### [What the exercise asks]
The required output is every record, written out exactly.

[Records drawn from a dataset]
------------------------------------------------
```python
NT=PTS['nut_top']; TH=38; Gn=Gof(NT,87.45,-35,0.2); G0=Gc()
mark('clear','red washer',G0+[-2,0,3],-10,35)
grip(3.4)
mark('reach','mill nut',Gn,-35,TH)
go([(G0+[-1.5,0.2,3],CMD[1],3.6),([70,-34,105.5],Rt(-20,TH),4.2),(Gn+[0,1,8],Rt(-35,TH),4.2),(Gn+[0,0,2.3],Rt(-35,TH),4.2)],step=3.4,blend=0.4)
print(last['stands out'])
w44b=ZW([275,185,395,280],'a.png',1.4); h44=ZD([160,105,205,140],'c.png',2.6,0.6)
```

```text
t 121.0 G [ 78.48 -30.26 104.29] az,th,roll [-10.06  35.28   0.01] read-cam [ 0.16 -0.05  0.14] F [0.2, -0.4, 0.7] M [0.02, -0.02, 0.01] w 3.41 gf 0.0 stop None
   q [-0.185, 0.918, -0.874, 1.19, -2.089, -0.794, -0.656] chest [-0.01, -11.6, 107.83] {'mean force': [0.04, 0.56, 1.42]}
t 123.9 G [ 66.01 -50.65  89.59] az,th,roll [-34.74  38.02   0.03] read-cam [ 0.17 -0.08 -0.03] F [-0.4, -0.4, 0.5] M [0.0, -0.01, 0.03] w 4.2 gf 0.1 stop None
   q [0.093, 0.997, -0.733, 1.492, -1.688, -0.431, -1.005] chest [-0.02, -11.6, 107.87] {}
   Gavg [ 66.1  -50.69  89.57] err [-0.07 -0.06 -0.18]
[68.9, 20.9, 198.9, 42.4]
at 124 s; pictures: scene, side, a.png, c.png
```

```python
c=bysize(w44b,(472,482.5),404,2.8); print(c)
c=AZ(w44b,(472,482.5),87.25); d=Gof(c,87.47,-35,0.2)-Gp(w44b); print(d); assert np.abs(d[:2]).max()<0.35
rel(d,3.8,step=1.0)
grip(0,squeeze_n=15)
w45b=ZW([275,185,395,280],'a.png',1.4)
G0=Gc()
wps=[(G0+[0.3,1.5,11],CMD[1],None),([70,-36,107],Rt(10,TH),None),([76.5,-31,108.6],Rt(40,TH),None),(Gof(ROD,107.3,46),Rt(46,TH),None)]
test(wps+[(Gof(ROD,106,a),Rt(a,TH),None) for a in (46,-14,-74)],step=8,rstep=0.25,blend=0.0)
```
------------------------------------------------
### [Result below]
```python
NT=PTS['nut_top']; TH=38; Gn=Gof(NT,87.45,-35,0.2); G0=Gc()
mark('clear','red washer',G0+[-2,0,3],-10,35)
grip(3.4)
mark('reach','mill nut',Gn,-35,TH)
go([(G0+[-1.5,0.2,3],CMD[1],3.6),([70,-34,105.5],Rt(-20,TH),4.2),(Gn+[0,1,8],Rt(-35,TH),4.2),(Gn+[0,0,2.3],Rt(-35,TH),4.2)],step=3.4,blend=0.4)
print(last['stands out'])
w44b=ZW([275,185,395,280],'a.png',1.4); h44=ZD([160,105,205,140],'c.png',2.6,0.6)
```

```text
t 121.0 G [ 78.48 -30.26 104.29] az,th,roll [-10.06  35.28   0.01] read-cam [ 0.16 -0.05  0.14] F [0.2, -0.4, 0.7] M [0.02, -0.02, 0.01] w 3.41 gf 0.0 stop None
   q [-0.185, 0.918, -0.874, 1.19, -2.089, -0.794, -0.656] chest [-0.01, -11.6, 107.83] {'mean force': [0.04, 0.56, 1.42]}
t 123.9 G [ 66.01 -50.65  89.59] az,th,roll [-34.74  38.02   0.03] read-cam [ 0.17 -0.08 -0.03] F [-0.4, -0.4, 0.5] M [0.0, -0.01, 0.03] w 4.2 gf 0.1 stop None
   q [0.093, 0.997, -0.733, 1.492, -1.688, -0.431, -1.005] chest [-0.02, -11.6, 107.87] {}
   Gavg [ 66.1  -50.69  89.57] err [-0.07 -0.06 -0.18]
[68.9, 20.9, 198.9, 42.4]
at 124 s; pictures: scene, side, a.png, c.png
```

```python
c=bysize(w44b,(472,482.5),404,2.8); print(c)
c=AZ(w44b,(472,482.5),87.25); d=Gof(c,87.47,-35,0.2)-Gp(w44b); print(d); assert np.abs(d[:2]).max()<0.35
rel(d,3.8,step=1.0)
grip(0,squeeze_n=15)
w45b=ZW([275,185,395,280],'a.png',1.4)
G0=Gc()
wps=[(G0+[0.3,1.5,11],CMD[1],None),([70,-36,107],Rt(10,TH),None),([76.5,-31,108.6],Rt(40,TH),None),(Gof(ROD,107.3,46),Rt(46,TH),None)]
test(wps+[(Gof(ROD,106,a),Rt(a,TH),None) for a in (46,-14,-74)],step=8,rstep=0.25,blend=0.0)
```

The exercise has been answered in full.